Durante décadas, a Ucrânia impôs leis rígidas de controle de armas que impediam os civis de possuírem armas para defender seus entes queridos, sua casa e seu país. Suspeito que Vladimir Putin estava ciente do fato.
Após a invasão russa, o parlamento ucraniano decidiu aprovar uma lei que concede aos cidadãos ucranianos o direito de portar armas para autodefesa. No dia seguinte, o presidente ucraniano Volodymyr Zelensky anunciou: “Daremos armas a quem quiser defender o país”. Vamos esperar que não seja tarde demais.
Claramente, se existisse uma população civil armada antes da invasão, os ucranianos estariam mais bem preparados para defender seu país. Agora eles dependem de seu governo e de estrangeiros para armá-los.
É um paradoxo que a esquerda americana aplauda o heroísmo dos ucranianos que pegam em armas para defender sua amada pátria, enquanto criticam sistematicamente o direito de autodefesa da Segunda Emenda dos americanos.
Por exemplo, no discurso do Estado da União de 2022, o presidente Joe Biden culpou a posse generalizada de armas por tantos crimes nos Estados Unidos e prometeu tornar mais difícil para os cidadãos o porte de armas.
É um disparate ainda maior que a esquerda, enquanto admira e elogia os civis ucranianos que pegam em armas para lutar pelo seu país, continue a insistir que os cidadãos deste país não precisam de possuir armas. Não ouvi nenhum político americano dizer que os ucranianos não precisam de armas para se defender. No entanto, muitos desejam negar esse direito aos seus concidadãos.

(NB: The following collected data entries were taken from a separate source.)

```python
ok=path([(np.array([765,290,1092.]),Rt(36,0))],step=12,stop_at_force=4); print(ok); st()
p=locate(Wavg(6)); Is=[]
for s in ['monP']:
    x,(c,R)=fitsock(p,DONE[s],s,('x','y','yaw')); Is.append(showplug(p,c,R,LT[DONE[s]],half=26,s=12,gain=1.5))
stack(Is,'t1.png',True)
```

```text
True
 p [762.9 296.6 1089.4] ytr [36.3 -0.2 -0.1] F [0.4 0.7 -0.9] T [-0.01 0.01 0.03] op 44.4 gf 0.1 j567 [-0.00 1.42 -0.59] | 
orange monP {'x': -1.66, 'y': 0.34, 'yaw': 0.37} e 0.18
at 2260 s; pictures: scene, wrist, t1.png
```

É verdade que temos a sorte de viver em um país protegido de possíveis adversários por dois oceanos. Também é verdade que civis armados não podem rivalizar com o poder de fogo de um exército moderno. No entanto, como as tropas russas descobriram, nenhum exército quer ocupar um país que tem uma força civil bem armada disposta a matar seus ocupantes. É por isso que a Suíça e outros países amantes da paz fazem da posse civil de armas um elemento central de sua estratégia de defesa.

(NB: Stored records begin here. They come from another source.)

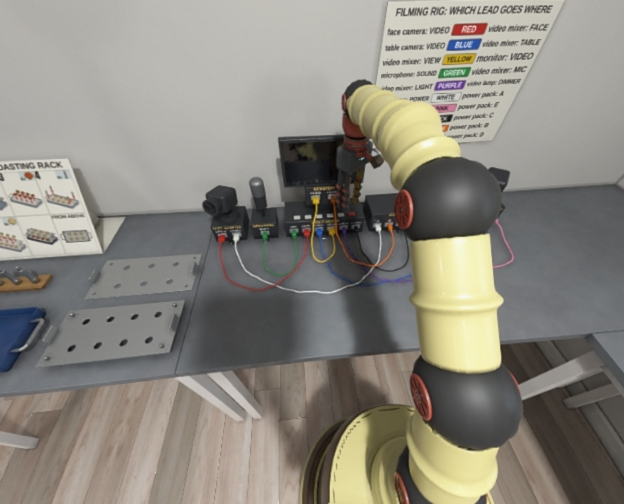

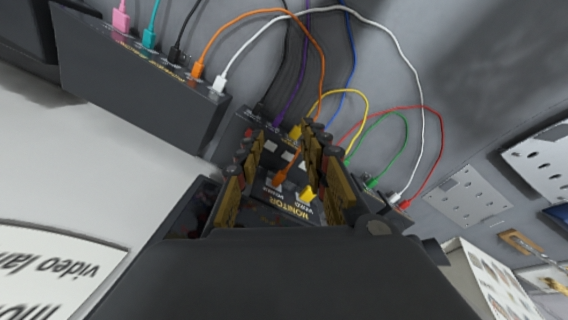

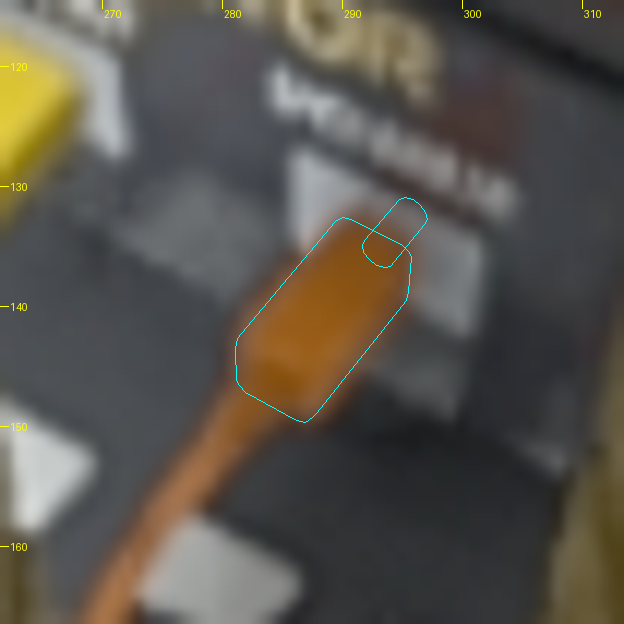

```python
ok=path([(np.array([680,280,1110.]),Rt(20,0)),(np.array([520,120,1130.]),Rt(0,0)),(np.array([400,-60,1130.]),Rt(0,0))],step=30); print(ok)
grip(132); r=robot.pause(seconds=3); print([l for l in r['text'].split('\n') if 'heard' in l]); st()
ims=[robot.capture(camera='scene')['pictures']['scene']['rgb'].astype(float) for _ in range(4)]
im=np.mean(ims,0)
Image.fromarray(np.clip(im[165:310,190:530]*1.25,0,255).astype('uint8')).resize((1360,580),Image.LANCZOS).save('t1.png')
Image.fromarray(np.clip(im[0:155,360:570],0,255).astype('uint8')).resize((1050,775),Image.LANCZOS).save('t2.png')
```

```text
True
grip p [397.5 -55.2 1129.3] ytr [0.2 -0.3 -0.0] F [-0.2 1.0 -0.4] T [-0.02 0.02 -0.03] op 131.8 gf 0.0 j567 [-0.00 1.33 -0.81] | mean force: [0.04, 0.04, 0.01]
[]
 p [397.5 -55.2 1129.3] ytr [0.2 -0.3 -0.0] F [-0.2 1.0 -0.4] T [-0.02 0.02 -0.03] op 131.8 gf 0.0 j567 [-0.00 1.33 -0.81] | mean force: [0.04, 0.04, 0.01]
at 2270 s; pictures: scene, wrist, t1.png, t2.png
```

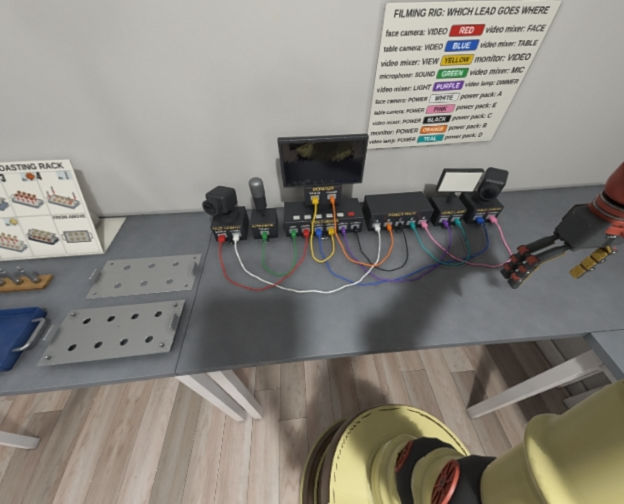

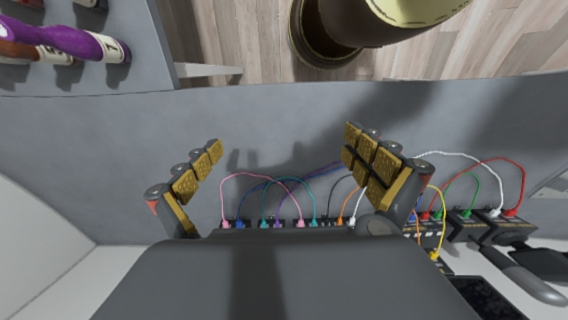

A Segunda Emenda não tem nada a ver com tiro ao alvo ou caça frívola. Essa não era a preocupação dos Pais Fundadores. A Segunda Emenda trata do direito ao autogoverno e à autodefesa, e não deve ser banalizada como fazem os oponentes das armas.
À primeira vista, a Segunda Emenda refere-se exclusivamente ao direito de portar armas. Mas é muito mais do que isso. Trata-se de defender o direito natural de autodefesa, de resistir à opressão e o dever cívico de agir em defesa do Estado.

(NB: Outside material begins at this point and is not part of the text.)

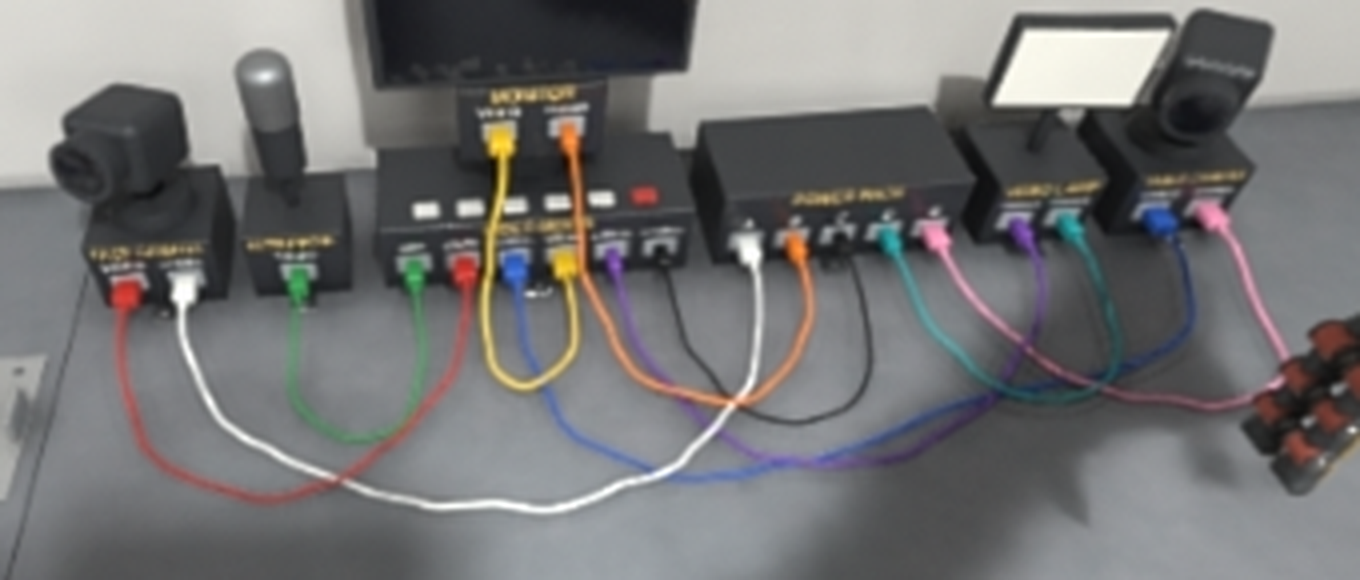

Como nação, somos abençoados com uma cultura amante da liberdade que entende a importância de defender nossos valores fundadores. Como povo, somos a última salvaguarda contra inimigos, estrangeiros e domésticos. A Segunda Emenda nos permite realizar essa tarefa.
Como a invasão russa da Ucrânia mostrou, mesmo o inimigo mais bárbaro achará caro enfrentar um cidadão determinado disposto a lutar até o fim para defender sua liberdade e modo de vida.
Os ucranianos entenderam o que o direito de portar armas significa para sua liberdade. Vamos garantir que não percamos o nosso.